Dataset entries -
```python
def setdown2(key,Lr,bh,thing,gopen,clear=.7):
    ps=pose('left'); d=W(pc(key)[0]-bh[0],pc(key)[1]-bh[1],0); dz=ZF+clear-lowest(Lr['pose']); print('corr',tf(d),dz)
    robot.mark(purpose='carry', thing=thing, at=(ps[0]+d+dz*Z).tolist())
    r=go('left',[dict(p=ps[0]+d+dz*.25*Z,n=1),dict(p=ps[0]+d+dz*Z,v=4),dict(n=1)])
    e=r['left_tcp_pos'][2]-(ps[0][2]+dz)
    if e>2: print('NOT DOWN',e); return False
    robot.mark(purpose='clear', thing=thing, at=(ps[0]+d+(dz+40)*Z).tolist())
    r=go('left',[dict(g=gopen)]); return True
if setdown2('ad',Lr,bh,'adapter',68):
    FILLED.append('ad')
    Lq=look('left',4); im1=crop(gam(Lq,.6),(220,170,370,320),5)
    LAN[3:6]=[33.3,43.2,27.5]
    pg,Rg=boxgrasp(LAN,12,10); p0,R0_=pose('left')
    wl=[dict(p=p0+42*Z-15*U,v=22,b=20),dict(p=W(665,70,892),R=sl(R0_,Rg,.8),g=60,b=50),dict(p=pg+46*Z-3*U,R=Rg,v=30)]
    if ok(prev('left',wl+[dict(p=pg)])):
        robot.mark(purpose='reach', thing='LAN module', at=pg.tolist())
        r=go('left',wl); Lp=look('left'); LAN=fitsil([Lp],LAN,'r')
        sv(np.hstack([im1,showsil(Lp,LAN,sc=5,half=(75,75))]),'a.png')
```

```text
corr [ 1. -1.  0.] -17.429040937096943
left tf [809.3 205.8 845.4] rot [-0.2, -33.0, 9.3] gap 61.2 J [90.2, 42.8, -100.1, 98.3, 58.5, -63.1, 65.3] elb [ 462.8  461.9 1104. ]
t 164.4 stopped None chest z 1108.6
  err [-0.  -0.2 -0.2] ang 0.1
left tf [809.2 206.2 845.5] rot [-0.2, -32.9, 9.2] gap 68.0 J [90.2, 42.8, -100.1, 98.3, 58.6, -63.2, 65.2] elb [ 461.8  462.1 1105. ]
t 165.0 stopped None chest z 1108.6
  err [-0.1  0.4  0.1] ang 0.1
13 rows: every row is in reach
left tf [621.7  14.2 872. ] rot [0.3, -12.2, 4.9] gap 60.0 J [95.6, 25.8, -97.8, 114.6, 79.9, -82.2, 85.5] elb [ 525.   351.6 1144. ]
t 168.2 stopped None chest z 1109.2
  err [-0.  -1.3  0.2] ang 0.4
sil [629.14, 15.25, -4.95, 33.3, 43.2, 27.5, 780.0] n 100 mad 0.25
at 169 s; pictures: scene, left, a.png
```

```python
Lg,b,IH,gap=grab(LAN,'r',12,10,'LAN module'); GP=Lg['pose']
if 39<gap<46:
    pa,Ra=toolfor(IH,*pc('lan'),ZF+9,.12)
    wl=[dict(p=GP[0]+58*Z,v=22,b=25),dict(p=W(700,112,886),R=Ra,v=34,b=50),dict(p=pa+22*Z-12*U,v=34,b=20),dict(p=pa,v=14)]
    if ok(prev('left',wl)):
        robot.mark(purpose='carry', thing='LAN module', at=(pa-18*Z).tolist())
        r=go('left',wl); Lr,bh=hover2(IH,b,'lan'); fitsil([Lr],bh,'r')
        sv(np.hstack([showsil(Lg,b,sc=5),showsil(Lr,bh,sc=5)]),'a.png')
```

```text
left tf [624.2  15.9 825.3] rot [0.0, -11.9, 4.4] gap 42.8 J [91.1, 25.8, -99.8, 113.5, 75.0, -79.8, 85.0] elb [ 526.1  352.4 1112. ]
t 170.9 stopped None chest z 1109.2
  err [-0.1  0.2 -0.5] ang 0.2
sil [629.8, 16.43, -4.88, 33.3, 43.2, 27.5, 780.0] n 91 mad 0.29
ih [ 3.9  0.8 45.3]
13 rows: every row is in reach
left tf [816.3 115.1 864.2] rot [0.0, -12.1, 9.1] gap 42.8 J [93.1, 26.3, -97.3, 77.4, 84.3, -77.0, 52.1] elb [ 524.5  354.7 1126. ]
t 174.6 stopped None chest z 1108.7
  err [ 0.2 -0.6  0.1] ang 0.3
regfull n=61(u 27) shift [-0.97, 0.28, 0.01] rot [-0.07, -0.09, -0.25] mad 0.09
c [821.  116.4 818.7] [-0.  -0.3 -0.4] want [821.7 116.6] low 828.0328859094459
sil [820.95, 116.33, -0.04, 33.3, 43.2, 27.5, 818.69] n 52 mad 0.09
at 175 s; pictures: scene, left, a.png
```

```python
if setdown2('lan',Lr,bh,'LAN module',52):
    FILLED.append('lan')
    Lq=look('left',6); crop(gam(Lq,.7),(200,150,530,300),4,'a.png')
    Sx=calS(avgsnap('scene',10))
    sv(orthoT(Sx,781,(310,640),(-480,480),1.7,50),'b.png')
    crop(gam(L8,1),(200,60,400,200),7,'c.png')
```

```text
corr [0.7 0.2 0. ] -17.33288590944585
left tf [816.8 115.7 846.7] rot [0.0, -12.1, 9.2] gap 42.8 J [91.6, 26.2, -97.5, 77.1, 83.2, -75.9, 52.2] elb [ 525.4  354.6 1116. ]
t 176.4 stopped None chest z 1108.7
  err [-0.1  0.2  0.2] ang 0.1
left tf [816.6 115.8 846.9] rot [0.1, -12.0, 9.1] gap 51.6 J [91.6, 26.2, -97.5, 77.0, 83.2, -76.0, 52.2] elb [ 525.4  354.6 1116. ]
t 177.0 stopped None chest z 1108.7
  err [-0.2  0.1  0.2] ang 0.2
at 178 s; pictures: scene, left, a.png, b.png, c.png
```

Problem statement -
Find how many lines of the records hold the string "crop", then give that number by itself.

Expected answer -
3